Students who take the first two years of classes at The MiLL are taught the curriculum that was written by Dean Mattson. It is a pretty regimented program; Industry partners have helped design what they want students to learn, including WCA certification. According to the State of Colorado (and most states in the U.S.) Career Technical Education guidelines; two years is all a student needs to be a “program completer.” Students can continue to take classes at The MiLL for all four years of high school. If the first two years are so regimented, what do the other two years look like?

Third year students get a little more creativity in their project. Students build a six-drawer tool chest on stand and are able to build the tools to put in their tool chest. The chest itself is fairly standard; individuals are able to customize the stand by embellishing it on the CNC machines, changing the shape of the stretchers, or adding inlay work. All of their tool handles are turned in the MiLL’s Rikon and EasyWood Tools lathe shop and custom designed by each student.

During the students’ fourth year they almost exclusively work on the high technology equipment in the program. Industry partner Stiles Machinery placed a Weeke Vantech 480, Weeke Optimat ABD 050, and a Brandt edgebander at the MiLL. The advanced students have been dedicated to the MiLL and made the decision to take classes all four years; these students get freedom in a structured environment. This year one of the biggest projects the advanced students at The MiLL get to be a part of is building an entire house.

MiLL construction students along with industry professionals are framing the house, running the electrical, plumbing and HVAC for the house. MiLL cabinet manufacturing students are designing, building, and installing the cabinetry and trim work for the house.

Cabinet manufacturing students, along with their instructor Patrick White, are responsible for reading the drawings, designing the kitchen, bathroom, built-in cabinets and milling all of trim work.

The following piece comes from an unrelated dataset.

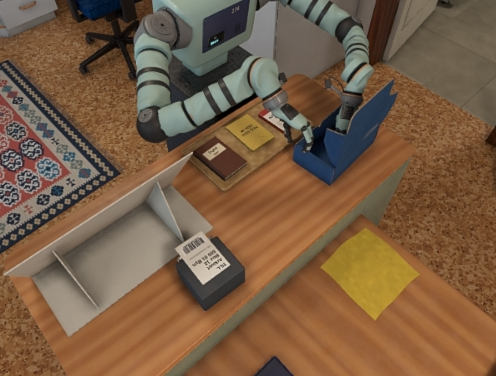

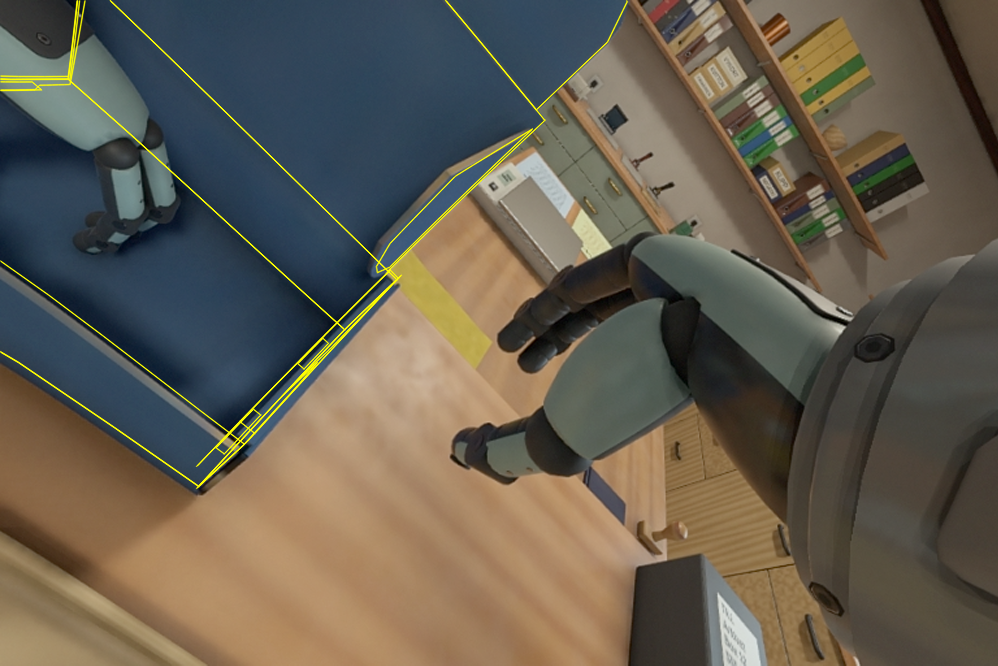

All of the design work is being done with another MiLL industry partner, Cabinet Vision software. The kitchen for the house has a couple of angled half-walls and the ceiling is vaulted, creating design challenges and opportunities for students to problem solve issues as they arise.

The sheet goods cut list will be exported and cut on the Vantech 480. The Optimat ABD 050 will be doing the job of drilling and doweling the horizontal cabinet parts. Solid wood cut lists will be taken care of in the manufacturing lab for face frames, crown molding and trim. Face frames will be assembled with pocket-holes, using the Kreg DK1100 FP. Door rails and stiles will be milled with a Unique door machine. All of the soft close door and drawer hardware has been donated by Blum USA.

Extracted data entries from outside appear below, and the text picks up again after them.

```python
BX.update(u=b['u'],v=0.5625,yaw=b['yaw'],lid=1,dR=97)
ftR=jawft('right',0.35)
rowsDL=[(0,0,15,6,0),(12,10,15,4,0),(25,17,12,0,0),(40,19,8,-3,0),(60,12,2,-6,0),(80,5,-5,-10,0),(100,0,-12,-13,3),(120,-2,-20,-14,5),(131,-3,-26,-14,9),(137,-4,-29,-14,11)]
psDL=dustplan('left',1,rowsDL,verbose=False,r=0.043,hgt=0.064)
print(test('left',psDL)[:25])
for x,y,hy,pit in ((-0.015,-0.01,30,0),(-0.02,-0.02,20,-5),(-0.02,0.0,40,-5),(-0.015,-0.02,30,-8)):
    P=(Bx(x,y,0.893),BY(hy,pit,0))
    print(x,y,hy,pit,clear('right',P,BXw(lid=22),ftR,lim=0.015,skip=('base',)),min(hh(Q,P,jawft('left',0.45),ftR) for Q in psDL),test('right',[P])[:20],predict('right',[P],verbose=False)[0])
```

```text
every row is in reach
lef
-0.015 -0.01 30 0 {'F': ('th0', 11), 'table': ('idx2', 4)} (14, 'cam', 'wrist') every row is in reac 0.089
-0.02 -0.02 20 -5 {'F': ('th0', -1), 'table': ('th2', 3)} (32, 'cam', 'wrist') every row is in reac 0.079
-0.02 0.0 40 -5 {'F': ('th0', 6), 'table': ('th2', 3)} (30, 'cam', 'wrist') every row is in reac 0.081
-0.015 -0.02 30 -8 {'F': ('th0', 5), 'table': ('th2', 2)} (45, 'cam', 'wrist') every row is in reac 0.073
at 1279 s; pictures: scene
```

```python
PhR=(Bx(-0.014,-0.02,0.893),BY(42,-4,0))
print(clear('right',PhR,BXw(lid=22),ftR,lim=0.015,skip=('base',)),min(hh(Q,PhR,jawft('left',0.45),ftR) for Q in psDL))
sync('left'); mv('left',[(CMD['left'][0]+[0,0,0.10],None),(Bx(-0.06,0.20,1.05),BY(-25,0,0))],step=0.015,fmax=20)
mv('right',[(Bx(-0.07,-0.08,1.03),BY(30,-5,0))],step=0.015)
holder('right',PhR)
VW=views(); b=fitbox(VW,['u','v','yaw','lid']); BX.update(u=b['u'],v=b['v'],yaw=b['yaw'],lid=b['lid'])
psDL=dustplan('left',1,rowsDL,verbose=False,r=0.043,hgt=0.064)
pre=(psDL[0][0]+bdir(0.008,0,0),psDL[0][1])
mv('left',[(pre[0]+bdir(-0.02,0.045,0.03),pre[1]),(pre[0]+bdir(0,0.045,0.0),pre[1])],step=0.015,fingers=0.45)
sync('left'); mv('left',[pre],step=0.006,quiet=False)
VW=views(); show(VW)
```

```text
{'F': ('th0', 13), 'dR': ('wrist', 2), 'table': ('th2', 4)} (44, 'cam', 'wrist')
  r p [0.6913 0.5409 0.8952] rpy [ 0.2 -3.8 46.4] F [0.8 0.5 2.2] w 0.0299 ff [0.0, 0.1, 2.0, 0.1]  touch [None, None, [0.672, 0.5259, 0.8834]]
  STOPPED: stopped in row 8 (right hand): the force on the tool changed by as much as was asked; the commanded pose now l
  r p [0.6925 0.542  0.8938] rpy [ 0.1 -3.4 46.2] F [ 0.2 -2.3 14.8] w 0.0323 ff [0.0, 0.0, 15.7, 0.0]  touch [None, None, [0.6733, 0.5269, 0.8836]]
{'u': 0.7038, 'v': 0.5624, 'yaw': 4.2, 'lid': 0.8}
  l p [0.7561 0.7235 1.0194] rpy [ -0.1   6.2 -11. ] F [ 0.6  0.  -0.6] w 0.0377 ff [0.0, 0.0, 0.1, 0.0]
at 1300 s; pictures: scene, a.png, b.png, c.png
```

Remaining supply costs for the first MiLL House have been generously taken care of by the Colorado Springs Home Builders Association through a slight upcharge in permit fees. Contractors have a choice to “round up” their permit fees with the balance going to “The MiLL House build.” The first house will be sold and the proceeds from the sale will be used to build next year’s house, creating a sustainable project for students to build year after year.

Patrick White, MiLL CNC instructor, will guide the students installing all the cabinetry and trim work in the home. White has worked in the industry most of his working life, first at a lumberyard and then later on the manufacturing floor and as an engineer for several cabinet companies on the east coast. Currently, White owns and operates Woodwork Concepts, specializing in CAD drawings for projects all over the country.

Instructor Mike Landis is leading the advanced construction classes at The MiLL. His students are currently framing the exterior walls of the house. During the summer build program, students laid the floor joists and sub-floor in the MiLL parking lot on elevated cribbing.  Second year Construction classes, lead by instructor Brandon Martinez, will be running the plumbing and electrical systems for the house as part of their pre-apprenticeship training. Several local companies have pledged products and services toward building the first MiLL house.

Instructors anticipate this project being a great experience, all of the students will be able to see a house built from the ground up, in one school year. Not many high school students can add that to a resume.